Diciamolo subito: è un ottimo smartphone Android di fascia alta. Ma se vi interessa un’analisi delle caratteristiche “tradizionali” del telefono, questo non è il post giusto (leggetevi magari una recensione come questa di techcrunch).

Su cosa pensate che si concentri l’attenzione di un editor quando ha in mano un oggetto simile? Ma la lettura, naturalmente. Ecco quindi le risposte alle domande che frullavano in testa a noi amanti dei libri.

Si legge bene?

La risposta non può essere semplice, perché ognuno di noi ha abitudini di lettura diverse.

Per quanto riguarda le dimensioni, ognuno ha i suoi gusti: lo schermo è 4,7”. Personalmente non amo leggere sugli schermi piccoli, ma per esempio questo display è simile a quello del Kobo Mini (5”) e più grande di quello degli iPhone (a eccezione del 6 Plus).

YotaPhone a confronto con un libro, un iPad Mini, un Kindle PaperWhite e un iPhone
YotaPhone 2 a confronto con un libro, un iPad Mini, un Kindle PaperWhite e un iPhone

Il display a inchiostro elettronico non ha niente da invidiare a quello di un “ereader vero”: scala di grigi a 16 livelli, 960*540 e 235 ppi (Kindle 176 ppi, Kindle PaperWhite 212 ppi).

Quindi secondo me la lettura è molto più riposante che su uno schermo retroilluminato come quello di un iPad e garantisce una resa paragonabile a quella di un ereader tradizionale come Kobo o Kindle.

Una chicca per i nostalgici dei tasti fisici – non siate timidi, so che ci siete – è possibile girare le pagine utilizzando i tasti di regolazione del volume.

Veniamo alle note dolenti: ho notato un certo effetto ghosting che non ho mai rilevato sul mio Kindle PaperWhite (la frequenza di aggiornamento dello schermo è di 0,12 sec). Inoltre non sono riuscita a trovare un modo per regolare il contrasto, ma credo che ciò non sia possibile nemmeno nella maggior parte degli ereader (appassionati, sentitevi liberi di smentirmi nei commenti).

Si legge bene anche con la luce diretta del sole?

YotaPhone 2 sotto la luce diretta del soleSì, è proprio quello il bello.
Lo schermo a inchiostro elettronico non è visibile al buio, naturalmente, ma sotto i raggi diretti del sole consente una leggibilità ottima.

Quanto dura la batteria? Non rimarrò a secco dopo poche pagine?

La batteria dura decisamente di più di quella di uno smartphone, ma decisamente meno di quella di un ereader.

Il produttore dichiara una durata di 5 giorni di lettura (oltre 100 ore) con una sola ricarica.
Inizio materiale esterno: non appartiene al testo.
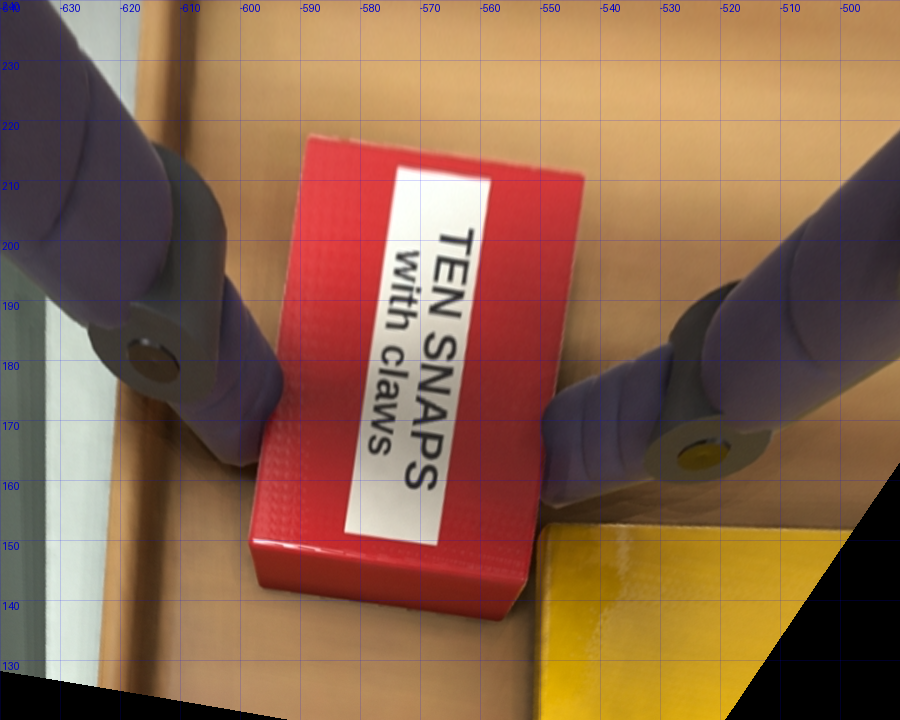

Io non posso né confermare né smentire questo dato: sono troppe le variabili che entrano in campo, ma è vero che la tecnologia alla base del secondo schermo aiuta molto.
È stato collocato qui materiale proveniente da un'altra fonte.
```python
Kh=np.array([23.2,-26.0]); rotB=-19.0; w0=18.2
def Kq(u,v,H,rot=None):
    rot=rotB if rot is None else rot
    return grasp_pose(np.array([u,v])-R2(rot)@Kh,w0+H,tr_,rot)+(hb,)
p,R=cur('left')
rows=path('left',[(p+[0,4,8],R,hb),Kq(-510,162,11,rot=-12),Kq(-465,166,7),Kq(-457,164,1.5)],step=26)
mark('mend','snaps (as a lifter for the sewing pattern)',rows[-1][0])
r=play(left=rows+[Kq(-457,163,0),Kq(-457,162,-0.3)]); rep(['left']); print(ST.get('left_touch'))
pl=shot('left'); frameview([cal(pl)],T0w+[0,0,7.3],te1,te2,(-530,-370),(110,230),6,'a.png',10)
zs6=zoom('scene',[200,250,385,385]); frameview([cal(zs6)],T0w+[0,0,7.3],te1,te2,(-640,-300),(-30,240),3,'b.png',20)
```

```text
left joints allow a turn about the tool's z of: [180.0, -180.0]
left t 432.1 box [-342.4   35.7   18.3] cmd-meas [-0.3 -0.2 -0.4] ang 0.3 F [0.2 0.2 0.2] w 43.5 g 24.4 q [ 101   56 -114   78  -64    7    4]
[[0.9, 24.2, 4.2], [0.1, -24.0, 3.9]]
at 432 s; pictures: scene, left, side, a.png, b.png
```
I vantaggi in questo senso sono più che altro legati alle funzionalità dello smartphone: quando l’energia inizia a scarseggiare possiamo dirottare sullo schermo a inchiostro elettronico tutte le funzionalità e allungarne la durata. Inoltre con YotaSnap e Life after death si possono visualizzare informazioni importanti (per esempio una mappa, un appunto o una carta d’imbarco) anche quando la batteria del telefono è totalmente morta, “stampandole” sul display always on.

Cosa ci posso leggere?

Teoricamente tutto.

Praticamente lo schermo e-ink dà il meglio di sé con i libri, i feed RSS, gli SMS e gli streaming di quei social network in cui le immagini non la fanno da padrone (come Twitter per capirci).
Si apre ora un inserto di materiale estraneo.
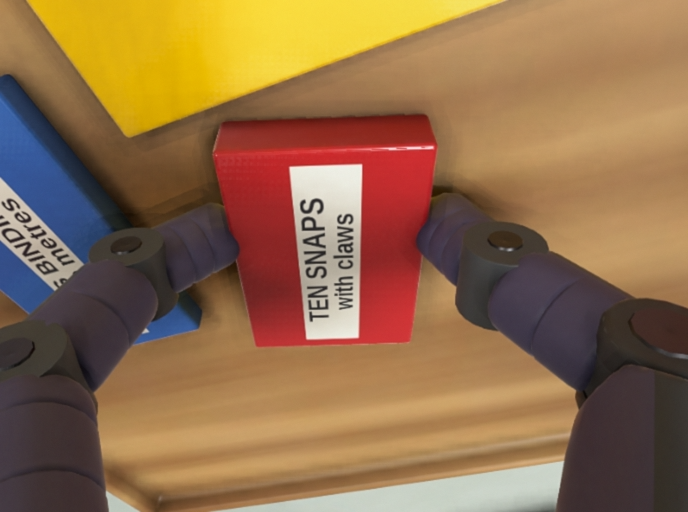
Può essere utilizzato anche per tutte le funzioni del suo fratello LCD, ma se non ci sono problemi di batteria vale la pena girare il telefono e godersi la brillantezza e soprattutto la maggiore reattività al tocco dello schermo principale.

Ma con gli ebook come funziona?

Il nostro amico contiene un’app che si chiama YotaReader e consente di leggere tutti gli ebook in EPUB (urrà!), lo standard libero e aperto per gli ebook. Calibre rileva il dispositivo e ci consente di gestire gli ebook che contiene.

Sembrerebbe tutto incredibilmente facile e in effetti lo è, se parliamo di ebook in EPUB e non vincolati da hard DRM. Ma cosa succede se gli ebook che abbiamo acquistato sono protetti?

Se siamo utenti Amazon possiamo scaricare l’app Amazon Kindle per accedere al nostro account e a tutti gli ebook associati. Tuttavia la qualità della lettura risulta più scarsa rispetto a quella che garantisce lo YotaReader. Questo perché dobbiamo utilizzare la funzione YotaMirror che riflette sullo schermo a e-ink quello che vediamo sullo schermo principale. E non è esattamente la stessa cosa.

Stesso discorso vale per gli EPUB protetti da Adobe DRM. La strada più semplice per leggerli è quella di scaricare Aldiko – una delle app più utilizzata su Android per leggere ebook – e poi dirottare il contenuto sullo schermo a inchiostro elettronico.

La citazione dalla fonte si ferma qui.